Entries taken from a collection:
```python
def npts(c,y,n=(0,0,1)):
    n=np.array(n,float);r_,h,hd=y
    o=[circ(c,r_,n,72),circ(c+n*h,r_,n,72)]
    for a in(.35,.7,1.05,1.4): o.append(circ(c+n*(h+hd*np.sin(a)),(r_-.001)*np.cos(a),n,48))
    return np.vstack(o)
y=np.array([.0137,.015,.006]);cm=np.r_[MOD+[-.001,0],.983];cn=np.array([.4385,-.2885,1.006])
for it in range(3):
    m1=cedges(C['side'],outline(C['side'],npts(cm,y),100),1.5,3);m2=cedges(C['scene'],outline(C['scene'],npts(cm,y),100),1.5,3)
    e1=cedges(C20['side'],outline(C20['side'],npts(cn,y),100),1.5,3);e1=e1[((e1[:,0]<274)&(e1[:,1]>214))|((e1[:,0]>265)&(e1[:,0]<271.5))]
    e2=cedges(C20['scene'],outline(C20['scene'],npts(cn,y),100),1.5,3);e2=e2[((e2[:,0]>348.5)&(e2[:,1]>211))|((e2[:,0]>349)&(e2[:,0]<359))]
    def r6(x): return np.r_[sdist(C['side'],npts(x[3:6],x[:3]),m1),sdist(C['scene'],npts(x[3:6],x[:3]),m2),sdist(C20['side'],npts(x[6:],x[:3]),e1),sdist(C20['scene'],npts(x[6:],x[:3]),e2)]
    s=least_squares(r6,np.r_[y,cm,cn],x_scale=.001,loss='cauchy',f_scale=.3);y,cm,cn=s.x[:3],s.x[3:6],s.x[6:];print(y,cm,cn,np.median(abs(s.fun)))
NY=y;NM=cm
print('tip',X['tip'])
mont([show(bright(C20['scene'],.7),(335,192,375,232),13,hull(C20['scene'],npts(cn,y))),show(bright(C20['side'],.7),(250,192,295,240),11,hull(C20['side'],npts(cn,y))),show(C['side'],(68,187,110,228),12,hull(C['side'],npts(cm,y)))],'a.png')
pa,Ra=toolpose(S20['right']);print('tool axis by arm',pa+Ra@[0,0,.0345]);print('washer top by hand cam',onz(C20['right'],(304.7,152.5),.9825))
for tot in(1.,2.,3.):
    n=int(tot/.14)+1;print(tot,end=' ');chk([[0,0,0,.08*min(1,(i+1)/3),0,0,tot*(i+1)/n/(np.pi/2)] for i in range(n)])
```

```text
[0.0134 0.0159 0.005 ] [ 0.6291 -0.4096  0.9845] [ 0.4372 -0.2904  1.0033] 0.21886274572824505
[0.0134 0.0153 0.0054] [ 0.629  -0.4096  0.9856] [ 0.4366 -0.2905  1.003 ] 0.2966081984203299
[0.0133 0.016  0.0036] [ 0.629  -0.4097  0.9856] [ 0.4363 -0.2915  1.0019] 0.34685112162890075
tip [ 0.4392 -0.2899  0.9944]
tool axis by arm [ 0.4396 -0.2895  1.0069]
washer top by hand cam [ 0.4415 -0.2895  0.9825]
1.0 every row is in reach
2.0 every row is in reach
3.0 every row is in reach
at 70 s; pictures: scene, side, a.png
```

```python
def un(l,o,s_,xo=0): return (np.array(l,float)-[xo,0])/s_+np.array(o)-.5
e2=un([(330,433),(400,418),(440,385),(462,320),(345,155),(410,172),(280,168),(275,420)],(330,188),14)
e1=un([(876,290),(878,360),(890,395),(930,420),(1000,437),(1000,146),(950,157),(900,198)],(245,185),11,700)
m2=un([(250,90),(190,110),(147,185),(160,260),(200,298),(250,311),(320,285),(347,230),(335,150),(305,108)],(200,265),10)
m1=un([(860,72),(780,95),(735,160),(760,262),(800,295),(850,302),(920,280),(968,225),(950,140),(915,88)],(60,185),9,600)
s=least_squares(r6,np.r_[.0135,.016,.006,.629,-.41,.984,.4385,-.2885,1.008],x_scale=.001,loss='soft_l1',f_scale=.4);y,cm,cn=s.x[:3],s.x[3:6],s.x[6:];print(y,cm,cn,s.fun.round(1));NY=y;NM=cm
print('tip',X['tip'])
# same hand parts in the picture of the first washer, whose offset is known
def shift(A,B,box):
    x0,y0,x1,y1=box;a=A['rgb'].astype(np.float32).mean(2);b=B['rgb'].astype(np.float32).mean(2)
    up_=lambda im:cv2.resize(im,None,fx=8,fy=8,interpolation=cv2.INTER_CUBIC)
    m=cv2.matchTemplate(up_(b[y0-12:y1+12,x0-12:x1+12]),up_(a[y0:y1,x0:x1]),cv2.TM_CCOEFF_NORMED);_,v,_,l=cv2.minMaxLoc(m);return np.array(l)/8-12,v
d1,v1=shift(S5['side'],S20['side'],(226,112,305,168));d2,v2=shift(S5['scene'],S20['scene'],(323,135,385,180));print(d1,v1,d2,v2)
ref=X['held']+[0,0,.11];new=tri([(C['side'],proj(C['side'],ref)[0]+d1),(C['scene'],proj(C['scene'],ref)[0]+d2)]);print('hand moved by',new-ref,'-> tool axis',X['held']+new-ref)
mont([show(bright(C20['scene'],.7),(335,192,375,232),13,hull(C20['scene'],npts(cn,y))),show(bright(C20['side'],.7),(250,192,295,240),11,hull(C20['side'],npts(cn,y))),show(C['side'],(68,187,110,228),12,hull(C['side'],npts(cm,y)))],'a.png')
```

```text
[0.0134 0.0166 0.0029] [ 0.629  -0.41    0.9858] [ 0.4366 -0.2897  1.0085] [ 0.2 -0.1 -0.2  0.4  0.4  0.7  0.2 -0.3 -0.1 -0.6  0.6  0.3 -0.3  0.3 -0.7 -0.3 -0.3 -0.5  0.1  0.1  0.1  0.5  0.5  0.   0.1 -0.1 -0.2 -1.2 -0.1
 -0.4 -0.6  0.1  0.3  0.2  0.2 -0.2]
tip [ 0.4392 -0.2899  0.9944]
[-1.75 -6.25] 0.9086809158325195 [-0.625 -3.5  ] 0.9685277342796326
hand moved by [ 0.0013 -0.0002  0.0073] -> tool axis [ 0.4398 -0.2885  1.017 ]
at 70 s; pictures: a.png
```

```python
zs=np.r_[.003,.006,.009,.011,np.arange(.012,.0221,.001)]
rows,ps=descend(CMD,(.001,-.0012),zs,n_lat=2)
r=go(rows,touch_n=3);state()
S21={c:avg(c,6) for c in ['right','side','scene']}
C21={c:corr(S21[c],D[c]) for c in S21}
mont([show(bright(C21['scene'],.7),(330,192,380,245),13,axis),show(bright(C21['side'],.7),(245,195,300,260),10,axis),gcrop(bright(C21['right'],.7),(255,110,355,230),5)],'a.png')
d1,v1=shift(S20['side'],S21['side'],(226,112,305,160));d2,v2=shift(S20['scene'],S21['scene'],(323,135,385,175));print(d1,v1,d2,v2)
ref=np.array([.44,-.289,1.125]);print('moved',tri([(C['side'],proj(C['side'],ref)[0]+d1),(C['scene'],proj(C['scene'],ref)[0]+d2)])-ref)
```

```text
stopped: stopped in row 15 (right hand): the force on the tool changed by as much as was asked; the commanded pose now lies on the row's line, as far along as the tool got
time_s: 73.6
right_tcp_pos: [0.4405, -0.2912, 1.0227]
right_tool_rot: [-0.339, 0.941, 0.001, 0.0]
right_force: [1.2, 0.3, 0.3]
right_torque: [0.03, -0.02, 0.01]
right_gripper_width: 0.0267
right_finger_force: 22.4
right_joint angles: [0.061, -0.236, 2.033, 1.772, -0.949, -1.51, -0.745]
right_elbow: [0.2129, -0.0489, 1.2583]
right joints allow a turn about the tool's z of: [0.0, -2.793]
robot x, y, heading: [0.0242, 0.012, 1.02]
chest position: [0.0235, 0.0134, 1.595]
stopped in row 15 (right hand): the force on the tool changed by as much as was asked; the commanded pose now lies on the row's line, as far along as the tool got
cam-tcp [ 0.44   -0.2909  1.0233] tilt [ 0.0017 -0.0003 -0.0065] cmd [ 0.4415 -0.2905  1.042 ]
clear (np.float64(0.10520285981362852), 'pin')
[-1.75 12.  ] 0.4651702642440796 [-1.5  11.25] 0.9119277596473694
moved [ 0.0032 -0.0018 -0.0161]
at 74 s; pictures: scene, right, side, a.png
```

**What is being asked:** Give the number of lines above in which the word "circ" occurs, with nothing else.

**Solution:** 2